Perbedaan kecemasan yang dialami responden pun berbeda antara
yang satu dengan yang lainnya. Hal ini dikarenakan masing-masing
responden memiliki keadaan psikis yang berbeda sehingga mereka juga
mempunyai sikap yang berbeda dalam menyikapi setiap perubahan yang
terjadi pada saat menopause. Perubahan yang muncul saat menopause
membuat mereka merasa khawatir bagaimana menjalani kehidupan
mereka selanjutnya. Sastrawinata (2008) juga menyebutkan bahwa
kecemasan yang muncul saat menopause sering dihubungkan dengan
adanya kekhawatiran dalam menghadapi situasi yang sebelumnya tidak
pernah dikhawatirkan. Berdasarkan teori tersebut, dapat disimpulkan
77
bahwa kecemasan yang muncul saat menopause disebabkan oleh adanya
penurunan hormon estrogen yang menyebabkan munculnya berbagai
macam keluhan fisik yang dapat mempengaruhi suasana hati (mood) dan
emosi seseorang sehingga membuat wanita menopause menjadi merasa
gelisah dan cemas.
2. Tingkat Kecemasan Sesudah Diberikan Terapi Musik Klasik terhadap
Responden
Hasil penelitian ini menunjukkan bahwa tingkat kecemasan sesudah
dilakukan terapi musik klasik pada wanita menopause mayoritas berada
dalam tingkat kecemasan ringan yaitu sebanyak 14 orang (63,6%).

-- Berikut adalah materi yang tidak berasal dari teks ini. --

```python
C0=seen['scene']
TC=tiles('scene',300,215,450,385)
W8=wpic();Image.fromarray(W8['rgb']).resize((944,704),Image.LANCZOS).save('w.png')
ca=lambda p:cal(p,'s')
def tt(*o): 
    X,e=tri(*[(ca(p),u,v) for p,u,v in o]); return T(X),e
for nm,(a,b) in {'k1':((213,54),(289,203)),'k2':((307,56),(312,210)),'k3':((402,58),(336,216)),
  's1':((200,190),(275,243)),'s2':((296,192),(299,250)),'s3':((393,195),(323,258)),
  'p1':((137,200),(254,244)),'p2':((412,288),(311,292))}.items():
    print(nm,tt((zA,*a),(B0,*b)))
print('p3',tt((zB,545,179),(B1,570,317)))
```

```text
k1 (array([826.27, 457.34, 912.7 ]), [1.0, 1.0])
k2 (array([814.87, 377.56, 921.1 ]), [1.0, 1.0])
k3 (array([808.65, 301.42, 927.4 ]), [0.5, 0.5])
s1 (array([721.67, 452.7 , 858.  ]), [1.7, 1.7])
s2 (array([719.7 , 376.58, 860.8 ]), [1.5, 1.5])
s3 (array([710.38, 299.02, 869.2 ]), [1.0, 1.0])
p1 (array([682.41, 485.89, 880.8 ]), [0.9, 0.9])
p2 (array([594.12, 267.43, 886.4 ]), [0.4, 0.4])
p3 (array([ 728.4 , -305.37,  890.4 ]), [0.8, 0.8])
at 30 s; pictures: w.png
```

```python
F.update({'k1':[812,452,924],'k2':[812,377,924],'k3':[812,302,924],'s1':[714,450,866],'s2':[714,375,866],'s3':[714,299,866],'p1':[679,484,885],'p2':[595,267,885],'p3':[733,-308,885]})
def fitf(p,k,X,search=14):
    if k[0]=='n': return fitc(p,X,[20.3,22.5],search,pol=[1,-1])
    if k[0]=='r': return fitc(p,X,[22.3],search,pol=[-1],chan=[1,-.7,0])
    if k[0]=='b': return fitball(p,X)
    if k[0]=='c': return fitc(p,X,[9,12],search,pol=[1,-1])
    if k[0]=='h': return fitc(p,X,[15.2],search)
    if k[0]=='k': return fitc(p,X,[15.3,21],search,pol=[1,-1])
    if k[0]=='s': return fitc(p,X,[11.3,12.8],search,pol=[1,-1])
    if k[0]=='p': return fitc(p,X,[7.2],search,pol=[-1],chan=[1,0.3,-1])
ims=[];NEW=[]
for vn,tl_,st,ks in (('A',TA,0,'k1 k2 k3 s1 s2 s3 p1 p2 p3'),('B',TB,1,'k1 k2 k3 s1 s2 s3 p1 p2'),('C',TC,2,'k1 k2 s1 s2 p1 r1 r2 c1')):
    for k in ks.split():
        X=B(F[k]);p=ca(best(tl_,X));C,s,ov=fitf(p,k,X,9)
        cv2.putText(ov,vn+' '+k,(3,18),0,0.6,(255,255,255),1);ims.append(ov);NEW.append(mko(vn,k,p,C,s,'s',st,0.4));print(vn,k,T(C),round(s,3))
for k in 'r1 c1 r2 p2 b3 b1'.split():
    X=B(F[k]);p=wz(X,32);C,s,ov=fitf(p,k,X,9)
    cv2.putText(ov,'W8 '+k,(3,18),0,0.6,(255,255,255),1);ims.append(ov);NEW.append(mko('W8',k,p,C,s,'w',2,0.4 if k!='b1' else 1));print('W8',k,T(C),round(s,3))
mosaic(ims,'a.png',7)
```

Artinya, terdapat penurunan tingkat kecemasan setelah mendengarkan
musik klasik. Hasil penelitian lain yang dilakukan oleh Prihananda dkk
(2011) dengan uji statistik menggunakan uji paired t-test diperoleh hasil
pre test perlakuan > post test perlakuan, artinya terdapat adanya penurunan
kecemasan setelah diberikan terapi musik klasik.
Hasil penelitian ini juga sesuai dengan penelitian Qulsum, Ismonah,
& Meikawati (2012) mengenai perbedaan tingkat kecemasan pada pasien
pre operasi sebelum dan sesudah pemberian terapi musik klasik di RSUD
Tugurejo Semarang. Hasil penelitian ini menunjukkan terdapat adanya
perbedaan tingkat kecemasan sebelum dan sesudah pemberian terapi
musik klasik dengan menggunakan uji Wilcoxon yang menunjukkan nilai p
0,000 atau < 0,05.
78
Hal ini sesuai dengan pernyataan Djohan (2006) yang menjelaskan
bahwa terapi musik mempunyai tujuan membantu mengekspresikan
perasaan, membantu rehabilitasi fisik, memberi pengaruh positif terhadap
kondisi suasana hati dan emosi, meningkatkan memori, serta menyediakan
kesempatan yang unik untuk berinteraksi dan membangun kedekatan
emosional. Dengan demikian, terapi musik juga dapat membantu
mengatasi stress, mencegah penyakit dan meringankan rasa sakit atau
nyeri.
Pemilihan terapi musik dengan memilih musik klasik sudah sesuai
dengan karakteristik musik yang bersifat terapi yaitu musik yang
nondramatis, dinamikanya bisa diprediksi, memiliki nada yang lembut,
harmonis dan tidak berlirik, dengan tempo 60-80 bpm (beat per minute)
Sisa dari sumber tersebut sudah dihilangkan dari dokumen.